In the half-century since, we have managed to turn M. gallopavo into a feathered monster with shortened legs and a grossly oversized breast. And it doesn’t just grow big – it also grows quickly. In 1960, a typical 6-month-old turkey weighed in at around 11 kilos. Today, a commercially reared turkey of the same age can be double that weight. Some males, or toms, can swell to as much as 30 kilos and, although females are generally quite a bit smaller, they too dwarf their wild relatives. The unnatural girth comes at a cost. Males can no longer mount their mates without crushing them, so commercial turkeys have to be bred by artificial insemination. The birds are also much too heavy to fly.
That is good news for lovers of white meat. The well-exercised breast muscles of wild turkeys are naturally dark. Working muscles need oxygen for fuel, and heavily used muscles contain more of the protein myoglobin, which binds to oxygen. The domestic turkey’s oversized, underused breast contains little myoglobin and is therefore snowy white. It also has a sweet and delicate taste, whereas the wild bird has a strong, gamey flavour.
“The well-exercised breast muscles of wild turkeys are naturally dark with a gamey flavour”
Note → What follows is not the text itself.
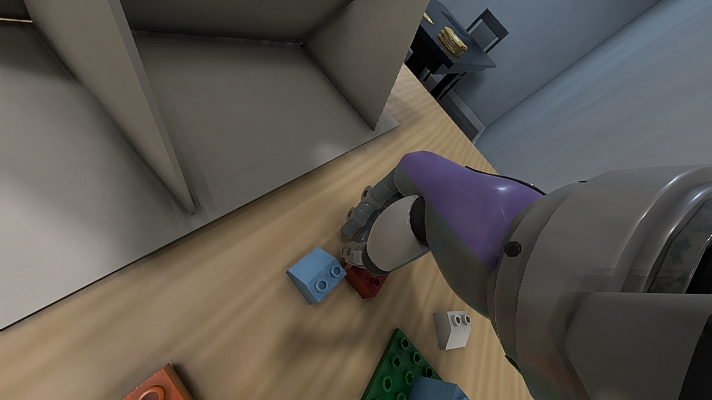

By selecting for characteristics such as size or rapid growth, commercial breeders have tried to steer turkey evolution one trait at a time. A more sophisticated, high-tech approach should become feasible with the publication of the domestic turkey genome earlier this year ().
The turkey is only the third bird to have its genome sequenced, after the chicken and the zebra finch. Adding this extra avian to the mix will help scientists better understand bird biology, says Rami Dalloul at Virginia Tech University in Blacksburg who, along with Reed, was involved in the project. The turkey was an obvious species to choose, he says: it is an important livestock species, and turkey consumption has tripled in the past 25 years.
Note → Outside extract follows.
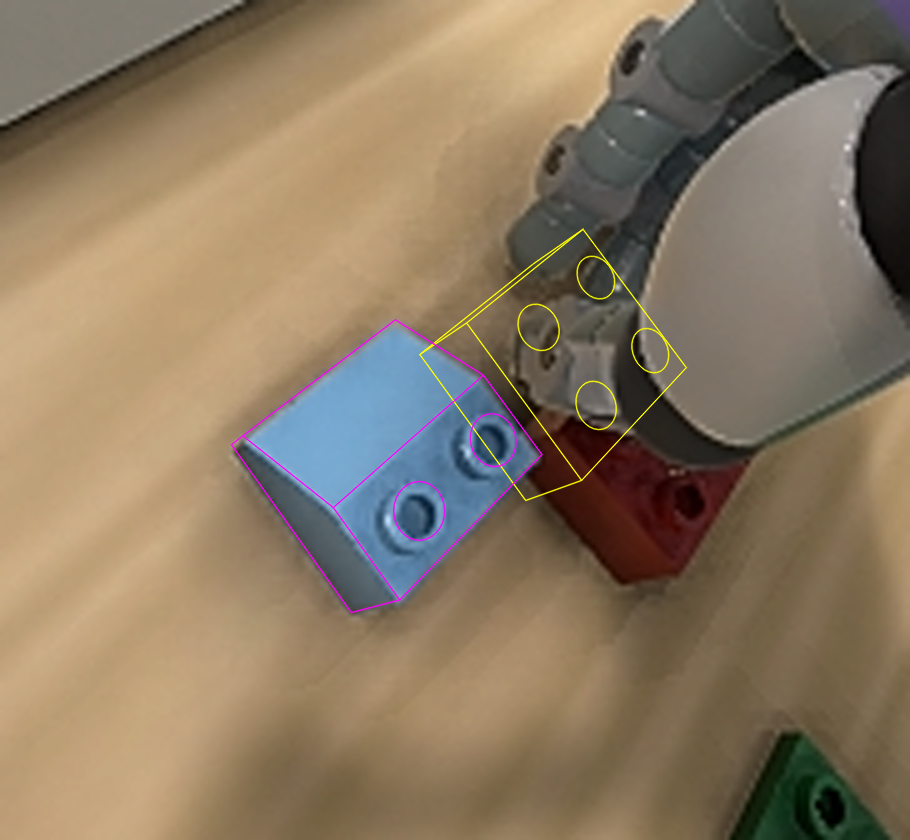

So far, genetic comparisons indicate that domestic turkeys remain closely related to wild ones. But there seem to be important variations in some genes associated with the functioning of the immune system. “We’re pretty sure there are major differences when it comes to disease resistance,” says Dalloul. Domestic turkeys are very susceptible to aflatoxins, for instance – poisons produced by fungi that grow on corn and other crops, which are deadly at high doses and have been linked to cancer at low doses. With the genome to hand it may now be possible to pinpoint the genes that make wild turkeys more resistant.
Such insights would be of great value to turkey producers. So too will the work of Dalloul’s group, which is searching turkey DNA for single base-pair changes linked with particular physical traits or disease susceptibility. By screening for these, breeders could select for birds that have good commercial characteristics such as tender meat or high egg yield, while simultaneously improving disease resistance and health.
It is too soon to say how modern genetic techniques will change the turkey, but it is not too late to appreciate this extraordinary bird for what it has already become. Although it may seem to have fallen far since its days as an Aztec god, perhaps the turkey’s makeover has created a truly modern icon. After all, it possesses many of the attributes we most admire in a bird. And even if the modern commercially bred variety lacks some of the allure of its wild cousins, at this time of year, every turkey at least gets its 15 minutes of fame.